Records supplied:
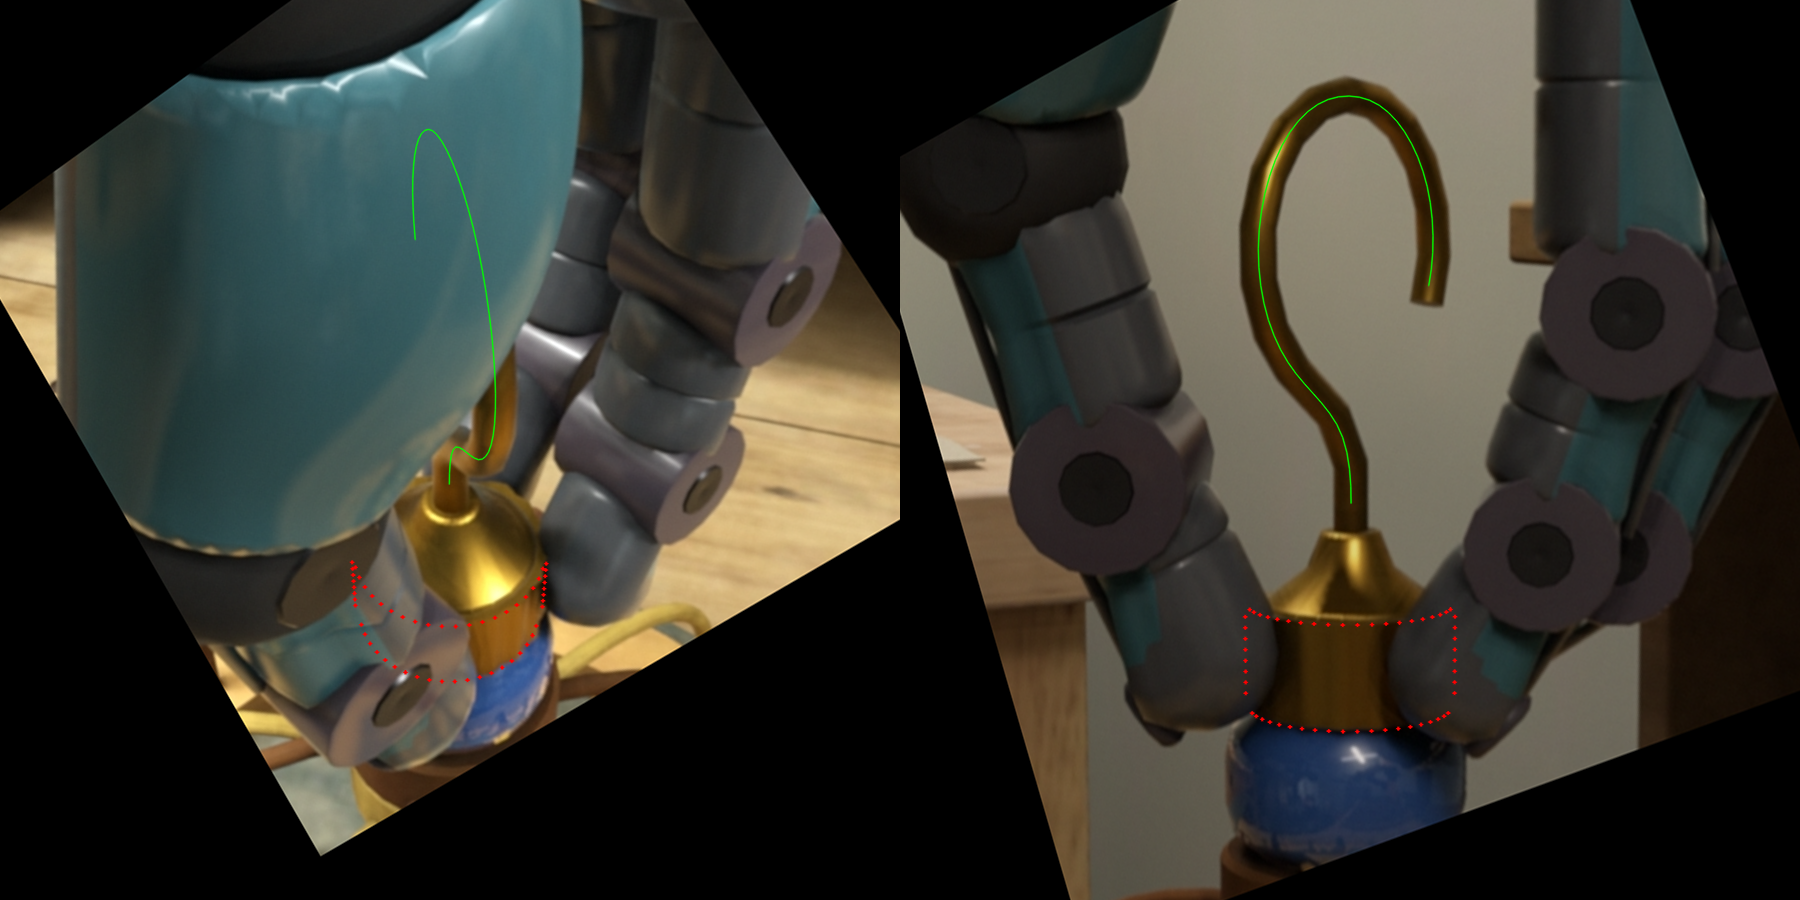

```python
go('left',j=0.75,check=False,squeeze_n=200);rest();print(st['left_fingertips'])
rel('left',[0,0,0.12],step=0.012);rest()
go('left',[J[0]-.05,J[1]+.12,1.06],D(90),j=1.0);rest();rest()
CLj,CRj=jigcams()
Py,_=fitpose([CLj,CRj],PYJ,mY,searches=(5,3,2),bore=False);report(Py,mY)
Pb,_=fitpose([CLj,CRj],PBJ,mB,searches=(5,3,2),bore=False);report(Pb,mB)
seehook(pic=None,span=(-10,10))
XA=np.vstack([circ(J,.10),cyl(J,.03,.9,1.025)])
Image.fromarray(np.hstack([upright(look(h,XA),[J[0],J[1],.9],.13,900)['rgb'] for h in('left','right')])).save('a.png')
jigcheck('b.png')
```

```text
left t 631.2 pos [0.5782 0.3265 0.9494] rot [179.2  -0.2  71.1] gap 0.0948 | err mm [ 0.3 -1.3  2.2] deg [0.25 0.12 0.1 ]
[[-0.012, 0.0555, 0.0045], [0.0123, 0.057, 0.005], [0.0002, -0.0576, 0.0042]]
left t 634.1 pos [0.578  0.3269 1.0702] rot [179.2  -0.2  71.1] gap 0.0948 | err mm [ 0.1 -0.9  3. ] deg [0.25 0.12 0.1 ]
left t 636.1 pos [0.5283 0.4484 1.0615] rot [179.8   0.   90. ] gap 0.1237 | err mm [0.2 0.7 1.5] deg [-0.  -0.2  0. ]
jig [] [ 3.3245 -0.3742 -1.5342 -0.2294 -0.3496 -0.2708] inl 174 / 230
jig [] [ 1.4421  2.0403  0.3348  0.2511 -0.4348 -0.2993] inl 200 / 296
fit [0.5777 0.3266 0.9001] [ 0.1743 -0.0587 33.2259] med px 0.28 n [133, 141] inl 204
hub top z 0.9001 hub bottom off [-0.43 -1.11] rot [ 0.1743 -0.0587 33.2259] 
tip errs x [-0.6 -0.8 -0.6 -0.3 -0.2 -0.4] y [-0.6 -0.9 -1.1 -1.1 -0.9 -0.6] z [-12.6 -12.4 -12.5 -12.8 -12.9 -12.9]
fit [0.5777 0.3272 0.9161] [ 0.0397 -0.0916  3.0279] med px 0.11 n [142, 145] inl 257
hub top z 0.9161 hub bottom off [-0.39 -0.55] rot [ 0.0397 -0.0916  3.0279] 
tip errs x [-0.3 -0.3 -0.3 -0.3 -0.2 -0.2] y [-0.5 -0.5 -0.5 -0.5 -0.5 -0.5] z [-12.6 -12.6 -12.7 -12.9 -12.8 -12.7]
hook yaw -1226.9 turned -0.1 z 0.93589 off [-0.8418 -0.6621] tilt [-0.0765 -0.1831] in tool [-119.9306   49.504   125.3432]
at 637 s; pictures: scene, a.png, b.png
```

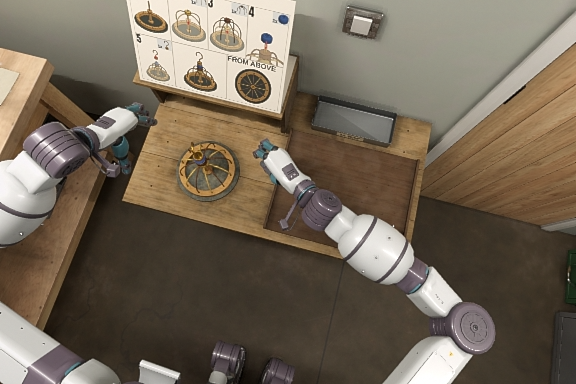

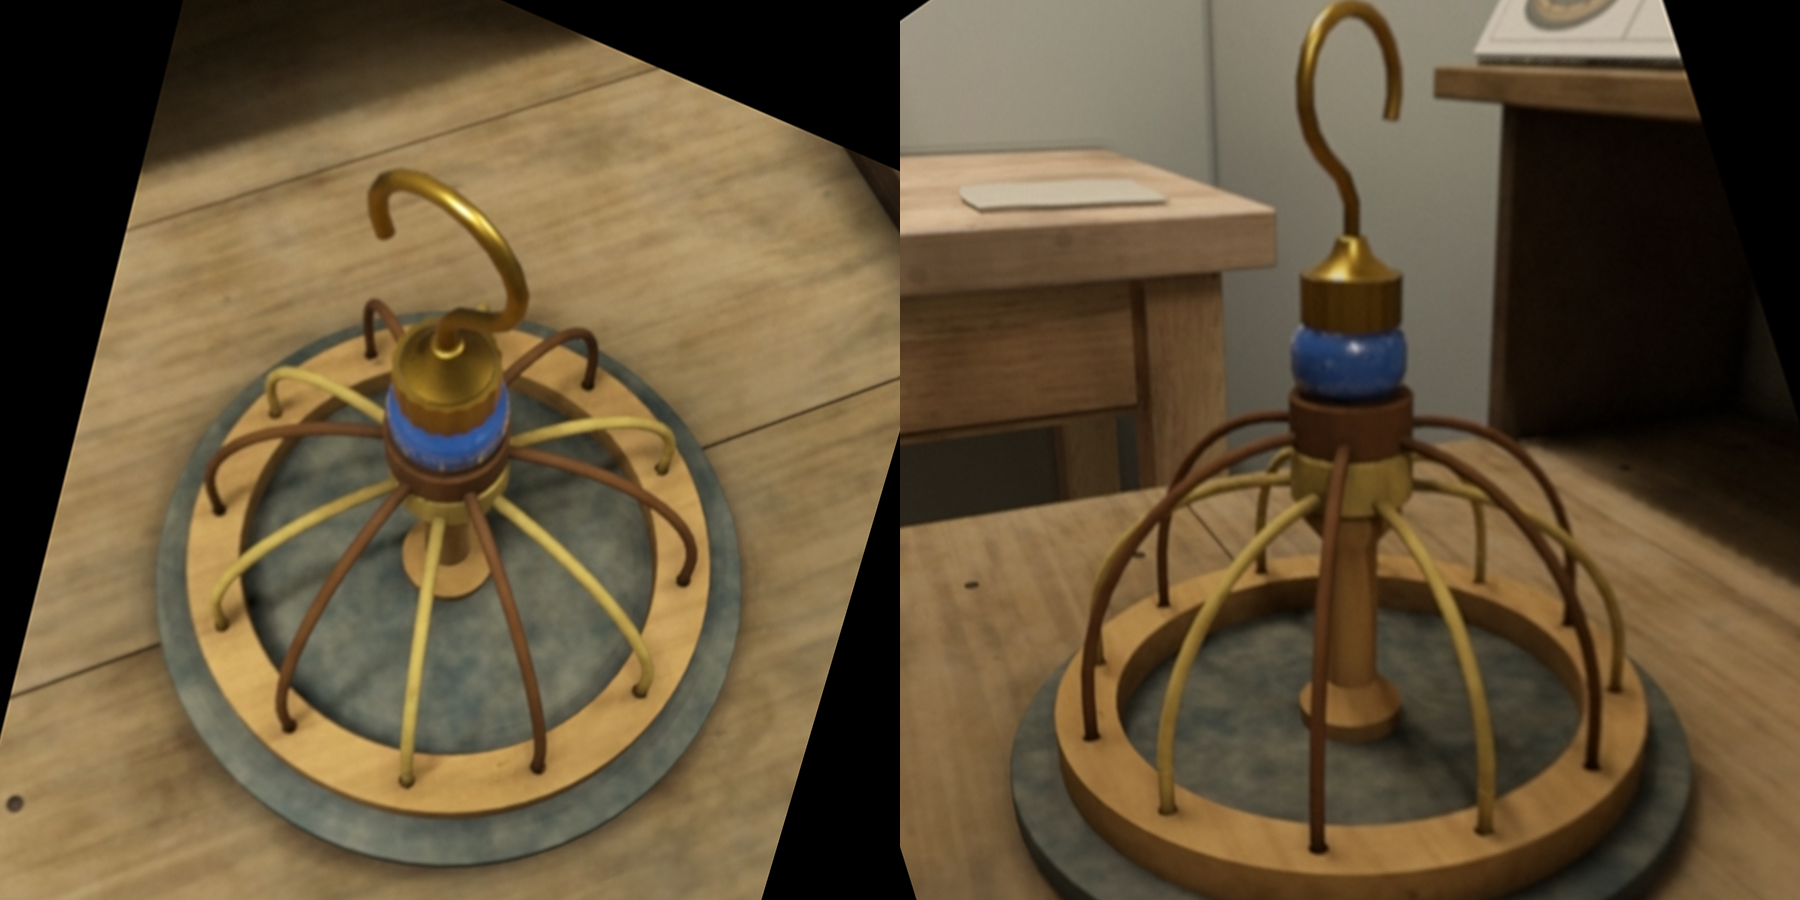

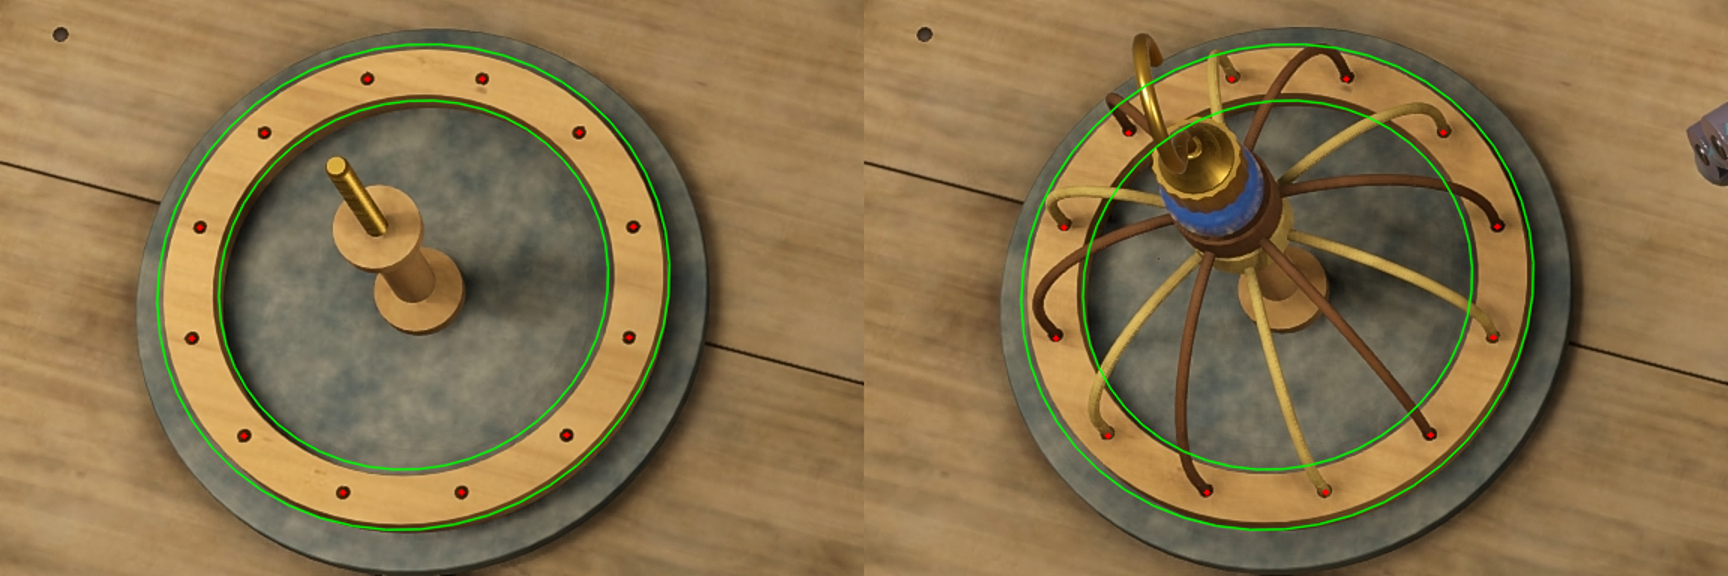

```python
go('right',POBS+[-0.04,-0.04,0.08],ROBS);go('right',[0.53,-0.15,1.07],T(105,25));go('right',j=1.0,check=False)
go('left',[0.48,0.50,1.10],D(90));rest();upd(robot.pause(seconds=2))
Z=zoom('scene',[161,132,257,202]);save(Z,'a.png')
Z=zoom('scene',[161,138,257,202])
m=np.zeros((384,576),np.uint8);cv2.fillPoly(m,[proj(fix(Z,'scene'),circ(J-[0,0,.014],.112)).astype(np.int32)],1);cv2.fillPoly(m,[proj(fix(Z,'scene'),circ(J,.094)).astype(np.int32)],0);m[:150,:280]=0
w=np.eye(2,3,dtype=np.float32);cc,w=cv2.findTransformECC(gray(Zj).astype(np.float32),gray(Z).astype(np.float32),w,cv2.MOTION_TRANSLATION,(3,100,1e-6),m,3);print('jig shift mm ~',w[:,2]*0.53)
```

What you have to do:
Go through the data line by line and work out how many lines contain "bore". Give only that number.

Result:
2